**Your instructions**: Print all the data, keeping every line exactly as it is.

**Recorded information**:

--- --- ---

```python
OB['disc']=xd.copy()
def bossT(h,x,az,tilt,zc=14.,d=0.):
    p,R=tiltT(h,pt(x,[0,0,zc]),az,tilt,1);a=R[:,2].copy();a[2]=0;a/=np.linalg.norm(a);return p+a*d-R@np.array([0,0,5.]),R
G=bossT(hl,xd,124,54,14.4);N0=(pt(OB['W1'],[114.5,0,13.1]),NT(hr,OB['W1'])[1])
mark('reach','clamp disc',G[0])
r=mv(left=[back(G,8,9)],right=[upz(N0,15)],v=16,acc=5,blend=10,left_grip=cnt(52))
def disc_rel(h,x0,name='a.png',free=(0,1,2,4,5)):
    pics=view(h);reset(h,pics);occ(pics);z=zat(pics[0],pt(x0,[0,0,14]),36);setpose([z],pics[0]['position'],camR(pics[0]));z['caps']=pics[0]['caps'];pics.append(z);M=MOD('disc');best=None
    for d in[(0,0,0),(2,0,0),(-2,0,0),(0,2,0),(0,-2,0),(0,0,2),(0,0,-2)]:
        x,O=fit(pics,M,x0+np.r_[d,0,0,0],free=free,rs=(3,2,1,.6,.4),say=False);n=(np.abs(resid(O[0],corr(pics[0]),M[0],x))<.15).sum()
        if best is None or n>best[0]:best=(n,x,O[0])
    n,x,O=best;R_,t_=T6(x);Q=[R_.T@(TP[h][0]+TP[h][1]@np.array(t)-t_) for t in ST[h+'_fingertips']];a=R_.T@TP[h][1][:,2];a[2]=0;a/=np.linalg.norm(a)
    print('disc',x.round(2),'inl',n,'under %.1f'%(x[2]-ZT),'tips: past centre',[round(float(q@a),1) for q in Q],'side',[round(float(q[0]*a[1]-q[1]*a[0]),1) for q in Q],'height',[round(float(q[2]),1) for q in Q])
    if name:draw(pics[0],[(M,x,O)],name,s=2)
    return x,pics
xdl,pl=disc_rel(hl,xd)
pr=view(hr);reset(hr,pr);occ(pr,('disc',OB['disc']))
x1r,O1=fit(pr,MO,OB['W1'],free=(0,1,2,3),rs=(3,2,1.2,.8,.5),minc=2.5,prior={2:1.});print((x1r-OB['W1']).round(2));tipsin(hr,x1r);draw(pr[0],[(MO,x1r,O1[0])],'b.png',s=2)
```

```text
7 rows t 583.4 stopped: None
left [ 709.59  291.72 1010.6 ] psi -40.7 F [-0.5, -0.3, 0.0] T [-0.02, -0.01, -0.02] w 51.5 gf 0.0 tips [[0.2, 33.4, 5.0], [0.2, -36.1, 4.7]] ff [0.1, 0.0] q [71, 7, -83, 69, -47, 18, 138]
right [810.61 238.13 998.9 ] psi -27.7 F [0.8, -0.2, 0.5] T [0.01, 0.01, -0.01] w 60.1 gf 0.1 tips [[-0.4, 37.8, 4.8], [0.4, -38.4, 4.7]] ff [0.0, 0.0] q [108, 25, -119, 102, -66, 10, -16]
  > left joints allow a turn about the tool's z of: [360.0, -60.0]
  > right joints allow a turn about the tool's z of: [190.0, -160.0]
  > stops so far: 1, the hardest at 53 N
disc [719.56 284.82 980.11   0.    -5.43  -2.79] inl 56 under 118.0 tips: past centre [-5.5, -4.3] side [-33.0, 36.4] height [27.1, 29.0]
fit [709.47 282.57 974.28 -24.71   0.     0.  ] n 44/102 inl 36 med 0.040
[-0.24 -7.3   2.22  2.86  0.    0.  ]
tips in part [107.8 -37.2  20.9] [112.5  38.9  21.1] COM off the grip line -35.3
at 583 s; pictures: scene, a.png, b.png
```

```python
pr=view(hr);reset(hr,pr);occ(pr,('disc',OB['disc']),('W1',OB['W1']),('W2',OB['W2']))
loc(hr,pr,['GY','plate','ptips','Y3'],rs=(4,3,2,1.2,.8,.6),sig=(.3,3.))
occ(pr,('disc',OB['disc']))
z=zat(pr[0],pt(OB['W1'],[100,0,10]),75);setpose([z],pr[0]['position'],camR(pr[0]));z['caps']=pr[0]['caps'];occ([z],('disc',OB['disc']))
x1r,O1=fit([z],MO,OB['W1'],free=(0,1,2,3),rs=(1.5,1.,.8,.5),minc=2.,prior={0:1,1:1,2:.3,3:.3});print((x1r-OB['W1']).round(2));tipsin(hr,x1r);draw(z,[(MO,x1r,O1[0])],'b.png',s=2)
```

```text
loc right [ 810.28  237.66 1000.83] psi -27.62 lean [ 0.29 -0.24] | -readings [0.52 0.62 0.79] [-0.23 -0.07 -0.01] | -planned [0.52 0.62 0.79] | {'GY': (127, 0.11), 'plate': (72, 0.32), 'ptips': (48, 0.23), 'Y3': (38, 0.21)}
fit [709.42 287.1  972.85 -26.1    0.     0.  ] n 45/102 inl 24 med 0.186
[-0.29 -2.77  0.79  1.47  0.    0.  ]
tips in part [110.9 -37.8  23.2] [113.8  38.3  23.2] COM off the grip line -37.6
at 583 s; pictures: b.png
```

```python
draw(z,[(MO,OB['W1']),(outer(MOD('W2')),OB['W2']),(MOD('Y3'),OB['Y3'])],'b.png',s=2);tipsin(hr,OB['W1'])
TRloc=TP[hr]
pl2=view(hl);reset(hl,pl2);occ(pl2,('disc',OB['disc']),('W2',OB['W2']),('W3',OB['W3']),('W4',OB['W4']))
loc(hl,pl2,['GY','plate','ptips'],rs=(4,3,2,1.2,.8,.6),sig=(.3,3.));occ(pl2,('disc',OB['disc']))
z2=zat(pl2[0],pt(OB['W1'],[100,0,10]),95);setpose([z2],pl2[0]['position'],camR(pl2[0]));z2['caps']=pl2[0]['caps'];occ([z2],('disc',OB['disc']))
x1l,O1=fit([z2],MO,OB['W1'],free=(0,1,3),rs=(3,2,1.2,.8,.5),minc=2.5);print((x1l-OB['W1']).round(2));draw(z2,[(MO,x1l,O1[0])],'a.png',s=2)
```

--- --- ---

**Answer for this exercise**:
```python
OB['disc']=xd.copy()
def bossT(h,x,az,tilt,zc=14.,d=0.):
    p,R=tiltT(h,pt(x,[0,0,zc]),az,tilt,1);a=R[:,2].copy();a[2]=0;a/=np.linalg.norm(a);return p+a*d-R@np.array([0,0,5.]),R
G=bossT(hl,xd,124,54,14.4);N0=(pt(OB['W1'],[114.5,0,13.1]),NT(hr,OB['W1'])[1])
mark('reach','clamp disc',G[0])
r=mv(left=[back(G,8,9)],right=[upz(N0,15)],v=16,acc=5,blend=10,left_grip=cnt(52))
def disc_rel(h,x0,name='a.png',free=(0,1,2,4,5)):
    pics=view(h);reset(h,pics);occ(pics);z=zat(pics[0],pt(x0,[0,0,14]),36);setpose([z],pics[0]['position'],camR(pics[0]));z['caps']=pics[0]['caps'];pics.append(z);M=MOD('disc');best=None
    for d in[(0,0,0),(2,0,0),(-2,0,0),(0,2,0),(0,-2,0),(0,0,2),(0,0,-2)]:
        x,O=fit(pics,M,x0+np.r_[d,0,0,0],free=free,rs=(3,2,1,.6,.4),say=False);n=(np.abs(resid(O[0],corr(pics[0]),M[0],x))<.15).sum()
        if best is None or n>best[0]:best=(n,x,O[0])
    n,x,O=best;R_,t_=T6(x);Q=[R_.T@(TP[h][0]+TP[h][1]@np.array(t)-t_) for t in ST[h+'_fingertips']];a=R_.T@TP[h][1][:,2];a[2]=0;a/=np.linalg.norm(a)
    print('disc',x.round(2),'inl',n,'under %.1f'%(x[2]-ZT),'tips: past centre',[round(float(q@a),1) for q in Q],'side',[round(float(q[0]*a[1]-q[1]*a[0]),1) for q in Q],'height',[round(float(q[2]),1) for q in Q])
    if name:draw(pics[0],[(M,x,O)],name,s=2)
    return x,pics
xdl,pl=disc_rel(hl,xd)
pr=view(hr);reset(hr,pr);occ(pr,('disc',OB['disc']))
x1r,O1=fit(pr,MO,OB['W1'],free=(0,1,2,3),rs=(3,2,1.2,.8,.5),minc=2.5,prior={2:1.});print((x1r-OB['W1']).round(2));tipsin(hr,x1r);draw(pr[0],[(MO,x1r,O1[0])],'b.png',s=2)
```

```text
7 rows t 583.4 stopped: None
left [ 709.59  291.72 1010.6 ] psi -40.7 F [-0.5, -0.3, 0.0] T [-0.02, -0.01, -0.02] w 51.5 gf 0.0 tips [[0.2, 33.4, 5.0], [0.2, -36.1, 4.7]] ff [0.1, 0.0] q [71, 7, -83, 69, -47, 18, 138]
right [810.61 238.13 998.9 ] psi -27.7 F [0.8, -0.2, 0.5] T [0.01, 0.01, -0.01] w 60.1 gf 0.1 tips [[-0.4, 37.8, 4.8], [0.4, -38.4, 4.7]] ff [0.0, 0.0] q [108, 25, -119, 102, -66, 10, -16]
  > left joints allow a turn about the tool's z of: [360.0, -60.0]
  > right joints allow a turn about the tool's z of: [190.0, -160.0]
  > stops so far: 1, the hardest at 53 N
disc [719.56 284.82 980.11   0.    -5.43  -2.79] inl 56 under 118.0 tips: past centre [-5.5, -4.3] side [-33.0, 36.4] height [27.1, 29.0]
fit [709.47 282.57 974.28 -24.71   0.     0.  ] n 44/102 inl 36 med 0.040
[-0.24 -7.3   2.22  2.86  0.    0.  ]
tips in part [107.8 -37.2  20.9] [112.5  38.9  21.1] COM off the grip line -35.3
at 583 s; pictures: scene, a.png, b.png
```

```python
pr=view(hr);reset(hr,pr);occ(pr,('disc',OB['disc']),('W1',OB['W1']),('W2',OB['W2']))
loc(hr,pr,['GY','plate','ptips','Y3'],rs=(4,3,2,1.2,.8,.6),sig=(.3,3.))
occ(pr,('disc',OB['disc']))
z=zat(pr[0],pt(OB['W1'],[100,0,10]),75);setpose([z],pr[0]['position'],camR(pr[0]));z['caps']=pr[0]['caps'];occ([z],('disc',OB['disc']))
x1r,O1=fit([z],MO,OB['W1'],free=(0,1,2,3),rs=(1.5,1.,.8,.5),minc=2.,prior={0:1,1:1,2:.3,3:.3});print((x1r-OB['W1']).round(2));tipsin(hr,x1r);draw(z,[(MO,x1r,O1[0])],'b.png',s=2)
```

```text
loc right [ 810.28  237.66 1000.83] psi -27.62 lean [ 0.29 -0.24] | -readings [0.52 0.62 0.79] [-0.23 -0.07 -0.01] | -planned [0.52 0.62 0.79] | {'GY': (127, 0.11), 'plate': (72, 0.32), 'ptips': (48, 0.23), 'Y3': (38, 0.21)}
fit [709.42 287.1  972.85 -26.1    0.     0.  ] n 45/102 inl 24 med 0.186
[-0.29 -2.77  0.79  1.47  0.    0.  ]
tips in part [110.9 -37.8  23.2] [113.8  38.3  23.2] COM off the grip line -37.6
at 583 s; pictures: b.png
```

```python
draw(z,[(MO,OB['W1']),(outer(MOD('W2')),OB['W2']),(MOD('Y3'),OB['Y3'])],'b.png',s=2);tipsin(hr,OB['W1'])
TRloc=TP[hr]
pl2=view(hl);reset(hl,pl2);occ(pl2,('disc',OB['disc']),('W2',OB['W2']),('W3',OB['W3']),('W4',OB['W4']))
loc(hl,pl2,['GY','plate','ptips'],rs=(4,3,2,1.2,.8,.6),sig=(.3,3.));occ(pl2,('disc',OB['disc']))
z2=zat(pl2[0],pt(OB['W1'],[100,0,10]),95);setpose([z2],pl2[0]['position'],camR(pl2[0]));z2['caps']=pl2[0]['caps'];occ([z2],('disc',OB['disc']))
x1l,O1=fit([z2],MO,OB['W1'],free=(0,1,3),rs=(3,2,1.2,.8,.5),minc=2.5);print((x1l-OB['W1']).round(2));draw(z2,[(MO,x1l,O1[0])],'a.png',s=2)
```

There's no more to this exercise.